Lindsay Dentlinger19 June 2025 | 13:00

Symposium thrashes out solutions to strengthening political funding law

Just last month, Parliament decided to double the annual limit for receiving private funding to R30 million a year.  

Symposium thrashes out solutions to strengthening political funding law

Day 2 of the IEC's Symposium on Political Funding in South Africa. Picture: IEC

CAPE TOWN -The influence of donor funding on the country’s political landscape is one of the public concerns under discussion at a symposium on political funding underway in Durban.  

The symposium aims to put forward proposals to Parliament on how to strengthen the political funding law that is still under regular contestation from civil society groups.  

Just last month, Parliament decided to double the annual limit for receiving private funding to R30 million a year.  
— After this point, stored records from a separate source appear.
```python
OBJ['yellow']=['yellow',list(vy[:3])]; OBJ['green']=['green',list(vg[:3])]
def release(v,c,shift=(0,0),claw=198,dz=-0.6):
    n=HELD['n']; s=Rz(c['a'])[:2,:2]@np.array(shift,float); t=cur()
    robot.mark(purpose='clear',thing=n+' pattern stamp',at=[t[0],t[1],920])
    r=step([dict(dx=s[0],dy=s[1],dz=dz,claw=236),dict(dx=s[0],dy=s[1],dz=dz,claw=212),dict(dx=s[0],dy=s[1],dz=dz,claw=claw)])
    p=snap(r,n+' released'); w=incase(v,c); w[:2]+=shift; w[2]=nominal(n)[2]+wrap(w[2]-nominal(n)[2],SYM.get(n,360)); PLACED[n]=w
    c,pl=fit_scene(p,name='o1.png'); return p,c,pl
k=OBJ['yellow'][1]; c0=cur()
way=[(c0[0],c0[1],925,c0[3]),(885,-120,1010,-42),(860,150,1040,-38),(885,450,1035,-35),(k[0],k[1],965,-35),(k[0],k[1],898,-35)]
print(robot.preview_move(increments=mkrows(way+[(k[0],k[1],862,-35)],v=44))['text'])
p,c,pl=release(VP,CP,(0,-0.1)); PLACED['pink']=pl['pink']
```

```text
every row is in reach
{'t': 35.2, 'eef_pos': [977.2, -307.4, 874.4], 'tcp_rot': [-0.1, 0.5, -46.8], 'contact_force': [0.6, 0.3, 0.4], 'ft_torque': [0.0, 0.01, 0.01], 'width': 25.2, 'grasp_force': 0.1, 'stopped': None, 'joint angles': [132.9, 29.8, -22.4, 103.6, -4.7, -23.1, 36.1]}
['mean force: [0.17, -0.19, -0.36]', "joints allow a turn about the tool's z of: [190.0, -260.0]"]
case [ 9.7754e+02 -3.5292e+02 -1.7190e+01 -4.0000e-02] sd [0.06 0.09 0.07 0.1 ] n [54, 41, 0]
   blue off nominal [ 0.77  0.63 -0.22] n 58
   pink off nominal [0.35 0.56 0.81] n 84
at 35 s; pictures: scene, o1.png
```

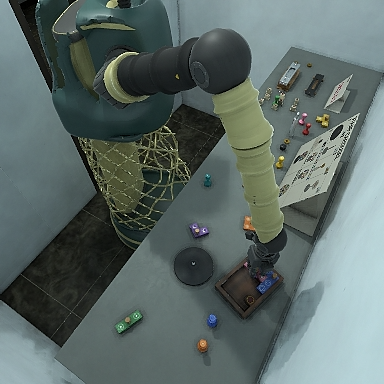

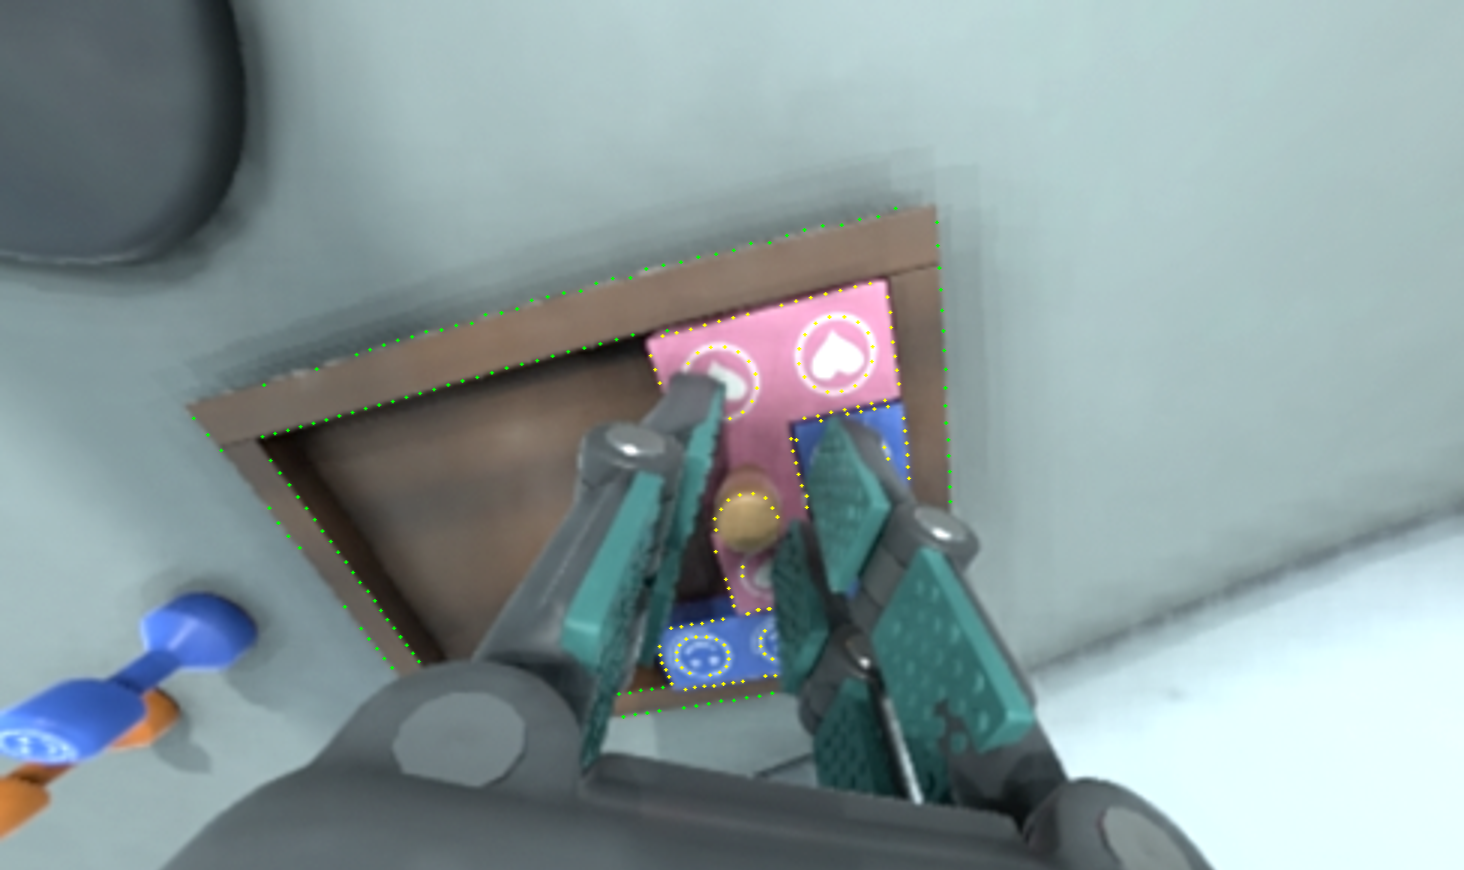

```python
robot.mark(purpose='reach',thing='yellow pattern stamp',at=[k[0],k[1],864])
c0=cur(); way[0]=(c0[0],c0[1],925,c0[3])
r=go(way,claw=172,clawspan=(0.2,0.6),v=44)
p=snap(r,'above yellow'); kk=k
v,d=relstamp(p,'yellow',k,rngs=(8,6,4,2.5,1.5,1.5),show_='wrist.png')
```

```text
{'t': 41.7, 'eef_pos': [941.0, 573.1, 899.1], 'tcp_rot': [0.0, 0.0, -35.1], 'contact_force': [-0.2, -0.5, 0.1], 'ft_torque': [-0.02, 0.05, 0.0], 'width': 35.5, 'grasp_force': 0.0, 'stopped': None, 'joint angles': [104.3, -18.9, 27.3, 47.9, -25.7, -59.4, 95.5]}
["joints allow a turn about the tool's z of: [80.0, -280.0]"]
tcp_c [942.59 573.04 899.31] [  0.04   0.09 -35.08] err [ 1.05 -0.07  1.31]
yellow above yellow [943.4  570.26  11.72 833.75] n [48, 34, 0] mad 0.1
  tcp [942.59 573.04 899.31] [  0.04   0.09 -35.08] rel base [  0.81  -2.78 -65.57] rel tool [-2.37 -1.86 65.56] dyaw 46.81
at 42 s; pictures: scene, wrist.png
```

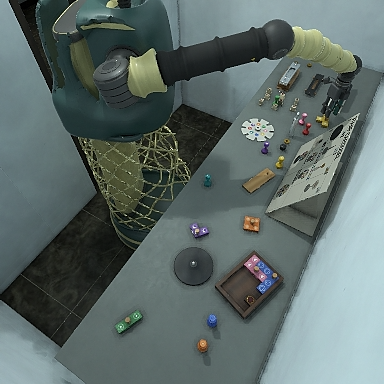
READ: Godongwana thinks political parties should be wholly funded from national fiscus

As the oversight body for the declaration of donor funding, the vice chairperson Electoral Commission of South Africa (IEC), Janet Love, said ahead of next year's local government elections, concerns have been raised that the Political Party Funding Act does not cover parties that only contest at local level.  

Seventy percent of respondents in a Human Sciences Research Council study said they were worried about the transactional nature of politics and capture by the elite who fund political parties.

Love said the income of political parties and not their expenditure, has until now dominated the discourse on political funding.  

"The expenditure in campaigns, which has a more immediate effect on enabling a level playing field on the one hand and a more important impact on election outcomes is not the focus at the present."  

Love said despite political parties being required to submit regular reports on their funding sources, there are shortcomings in monitoring and investigating compliance as well as enforcement of the law.